The signs of MPS II become apparent between the ages of 2 and 4 years with coarsening facial features, short stature, skeletal deformities (dysostosis multiplex), joint stiffness, hepatosplenomegaly, and progressive cognitive deterioration. Multiple organs may be affected as GAGs accumulate over time. Delays in developmental skills are typically evident by age 2 years, with plateauing and decline by age 4 to 6 years. Chronic otitis media and conductive hearing loss is present in most and many patients require hearing aids. Umbilical and inguinal hernias are also common, often at initial presentation. Upper airway obstruction manifests with snoring and sleep apnea, and wheezing is noted due to obstructive pulmonary disease. Cardiac disease leading to congestive heart failure occurs from both valve thickening leading to regurgitation and stenosis, and myocardial dysfunction secondary to infiltration with GAGs. Death occurs from the cardiac or pulmonary disease in most by 10 to 15 years of age.5 There is a broad spectrum of MPS II from the typical severe form to an attenuated or very mild form, with significant heterogeneity between the extremes. Individuals with attenuated disease have minimal if any neurological deficit and live into adulthood but still exhibit skeletal, joint, airway, and cardiac disease. Roughly two thirds of individuals with MPS II have the severe form of the condition, with some genotype–phenotype correlation6,7,8 and general consistency of phenotype between siblings in families.9

Treatment for MPS II has generally been directed at treating symptoms. Only one product specifically for MPS II treatment has been approved by the US Food and Drug Administration (FDA). Idursulfase (Elaprase®) is an intravenous enzyme replacement therapy (ERT) for MPS II that has been licensed in the United States by the FDA since 2006. A phase II/III trial of this product in individuals with attenuated MPS II over the age of 8 who were cognitively intact demonstrated improvement in some somatic manifestations. Clinical trial endpoint improvements were noted on the six-minute walk test (6MWT) distance and forced vital capacity on pulmonary function tests (PFT).10,11 Early evidence from the Hunter Outcome Survey suggest life span may be increased by ERT.12

Controlled trials of idursulfase have not been conducted on individuals with severe MPS II. Despite the lack of known therapeutic efficacy, individuals with severe MPS II have been treated with ERT. Small case series reporting ERT for the severe form of the disease seem to confirm benefits for reduction in liver and spleen volumes, joint range of motion, and possibly improved growth velocities.13 It could be anticipated that some somatic manifestations will improve in this group but that cognitive manifestations would not be improved due to the inability of the enzyme product to cross the blood–brain barrier. A phase I/II trial on the use of intrathecal enzyme replacement in severe MPS to overcome this obstacle has recently been reported, demonstrating preliminary safety data, but unfortunately no conclusive improvement in cognition.14 Hematopoietic stem cell transplant (HSCT) has also been used in MPS II. Earlier studies did not show benefit and demonstrated poor safety, but later case series suggest it may be effective.15 However, no HSCT clinical trial has been performed for any form of the disorder. Few long-term studies have been published, either in attenuated or severe forms, for any intervention.

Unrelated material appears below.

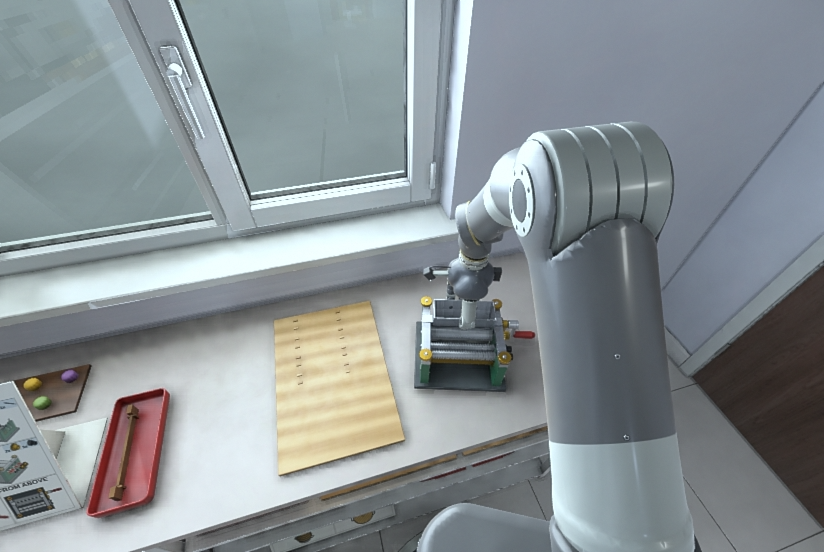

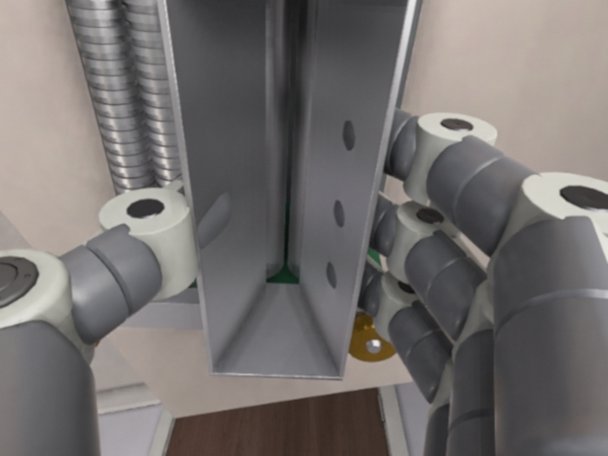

Guidance on how to treat MPS II is lacking, not only in general, but for specific clinical situations. Previous guidelines for management of MPS II have been based on informal expert opinion without systematic evidence-based review16,17,18 with one previous Delphi method review19 and one Cochrane review.20 A guideline on treatment of severe MPS II specifically has also been published, based on clinical experience alone.21 Recommendations have varied, with statements to “consider” ERT in all patients with MPS II, usually with several caveats.

ERT is expensive and its precise benefits are uncertain. Guidance on many aspects of therapeutic management are needed by the community, including when to initiate ERT, how early in life to start for maximal benefit, when home therapy should be initiated, when to stop therapy, what benefits are expected, how to assess if therapy is working, and what to do if it is not, among many other questions that remain unaddressed by extant studies or current guidelines. To address the lack of guidance, the American College of Medical Genetics and Genomics (ACMG) Therapeutics Committee attempted to examine these issues through a commissioned, independent, systematic evidence-based review of all available data on the treatment of MPS II. Importantly, this review demonstrated insufficient strength in all data analyzed to create a definitive practice guideline based solely on published evidence.22 The purpose of this project was to use the evidence-based review as a basis to undertake a Delphi process using experts from a variety of disciplines that care for patients with MPS II to develop a practice resource for the community, providing consensus-based recommendations where possible.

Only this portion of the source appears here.